Effects of initial crystal structure of Fe2O3 and Mn promoter on effective active phase for syngas to light olefins

Although it is generally acknowledged that iron carbides are the active phase in Fischer-Tropsch synthesis (FTS), adjusting the formation of active phase and catalytic performance via the initial crystal structure of iron oxides has never been studied. Herein, we take one-dimensional pure phase alpha-Fe2O3 and gamma-Fe2O3 nonporous nanorods to explore the effects of initial crystal phase of Fe2O3 on both formation of active phase and corresponding catalytic performance, in which the influence of diffusion limitation on selectivity can be ignored. In situ characterizations uncovered that the formation of iron carbides with high selectivity of light olefins strongly depends on the initial crystal phase of iron oxide and its induced metal-promoter interaction.

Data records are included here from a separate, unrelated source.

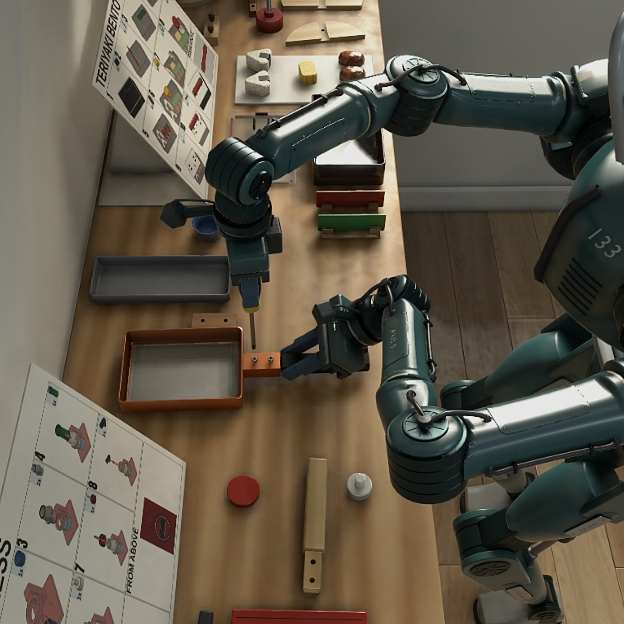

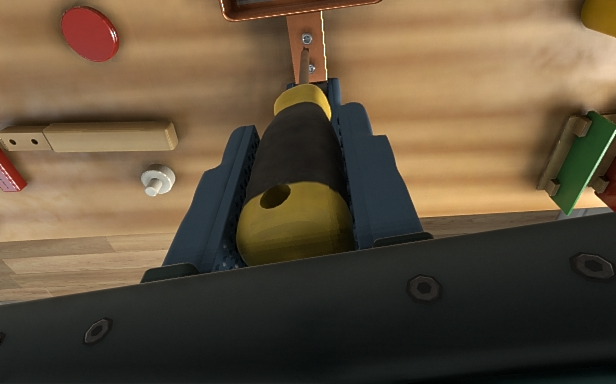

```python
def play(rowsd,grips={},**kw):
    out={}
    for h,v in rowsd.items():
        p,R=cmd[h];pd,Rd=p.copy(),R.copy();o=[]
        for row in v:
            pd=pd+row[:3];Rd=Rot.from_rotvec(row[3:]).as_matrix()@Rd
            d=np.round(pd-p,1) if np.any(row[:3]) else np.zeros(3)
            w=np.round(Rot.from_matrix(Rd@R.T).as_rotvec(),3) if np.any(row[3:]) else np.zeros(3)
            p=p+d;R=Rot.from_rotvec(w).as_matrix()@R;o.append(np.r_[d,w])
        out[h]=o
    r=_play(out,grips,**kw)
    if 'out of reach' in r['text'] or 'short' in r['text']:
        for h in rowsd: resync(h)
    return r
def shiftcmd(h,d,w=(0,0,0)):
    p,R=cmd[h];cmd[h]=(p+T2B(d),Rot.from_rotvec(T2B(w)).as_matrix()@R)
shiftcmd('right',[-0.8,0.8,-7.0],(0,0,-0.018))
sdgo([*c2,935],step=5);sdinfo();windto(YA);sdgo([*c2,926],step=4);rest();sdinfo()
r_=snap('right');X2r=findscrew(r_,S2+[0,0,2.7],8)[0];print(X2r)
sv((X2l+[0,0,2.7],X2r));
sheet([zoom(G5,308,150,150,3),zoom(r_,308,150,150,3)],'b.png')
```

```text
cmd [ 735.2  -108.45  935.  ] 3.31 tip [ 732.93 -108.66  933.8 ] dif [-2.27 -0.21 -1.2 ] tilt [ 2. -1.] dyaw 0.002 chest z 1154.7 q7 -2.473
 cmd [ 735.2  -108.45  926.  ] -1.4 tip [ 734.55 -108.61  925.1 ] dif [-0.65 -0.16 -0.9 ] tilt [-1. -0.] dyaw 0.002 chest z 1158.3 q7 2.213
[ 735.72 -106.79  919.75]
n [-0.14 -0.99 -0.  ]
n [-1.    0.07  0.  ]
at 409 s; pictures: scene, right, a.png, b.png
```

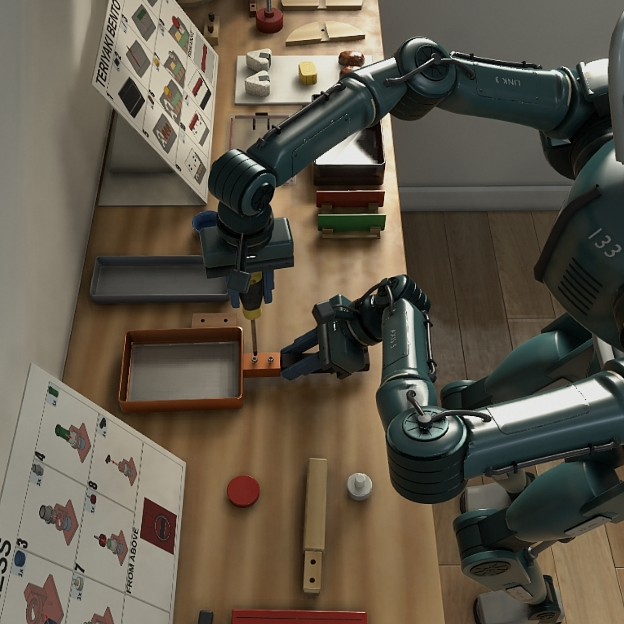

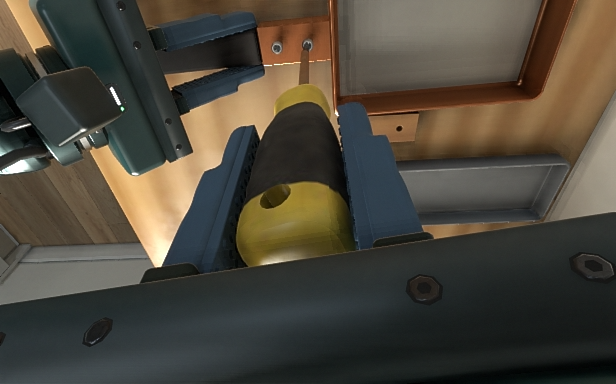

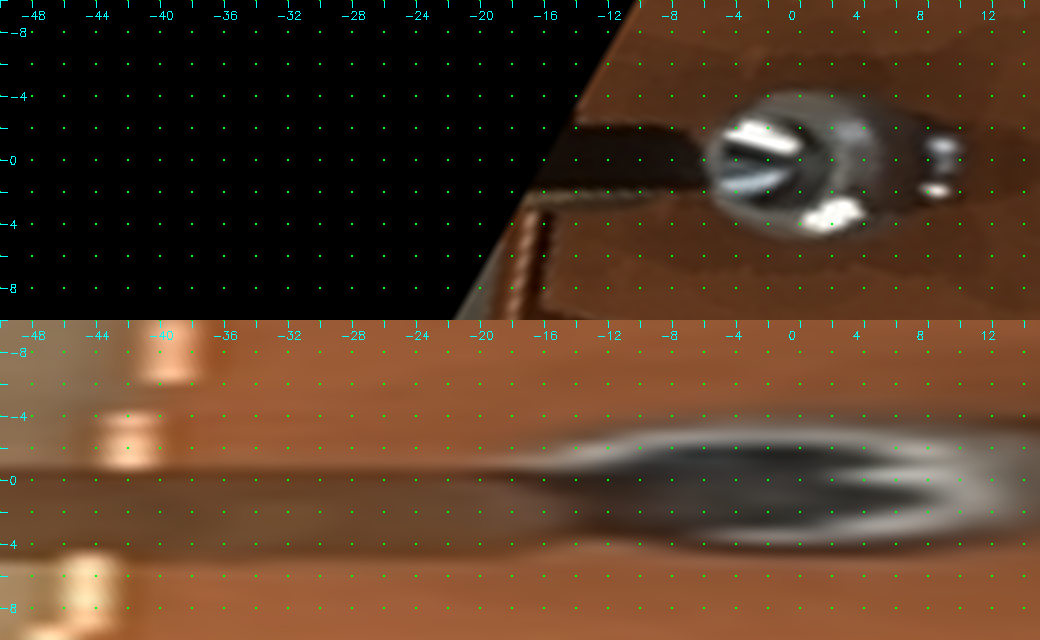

Responding to the morphology effect and crystallographic phase effect, Mn located on surface of gamma-Fe2O3 nanorods exhibit a low oxidation state due to a strong Fe-Mn interaction. This interaction was beneficial to the formation of C-poor iron carbide species at the metal-promoter interface during carburization. Hence, outstanding selectivity for light olefins (61.2%) was achieved on 0.5 Mn/gamma-Fe2O3 nanorods catalyst at a CO conversion of 55.1% under industrially relevant conditions (320 degrees C, 1 MPa, H-2/CO ratio of 1, and W/F = 5 g(cat) h mol(-1)). This finding enriches the fundamental understanding of active phase evolution and promoter effect in STO process and may guide the design of a catalyst with high selectivity.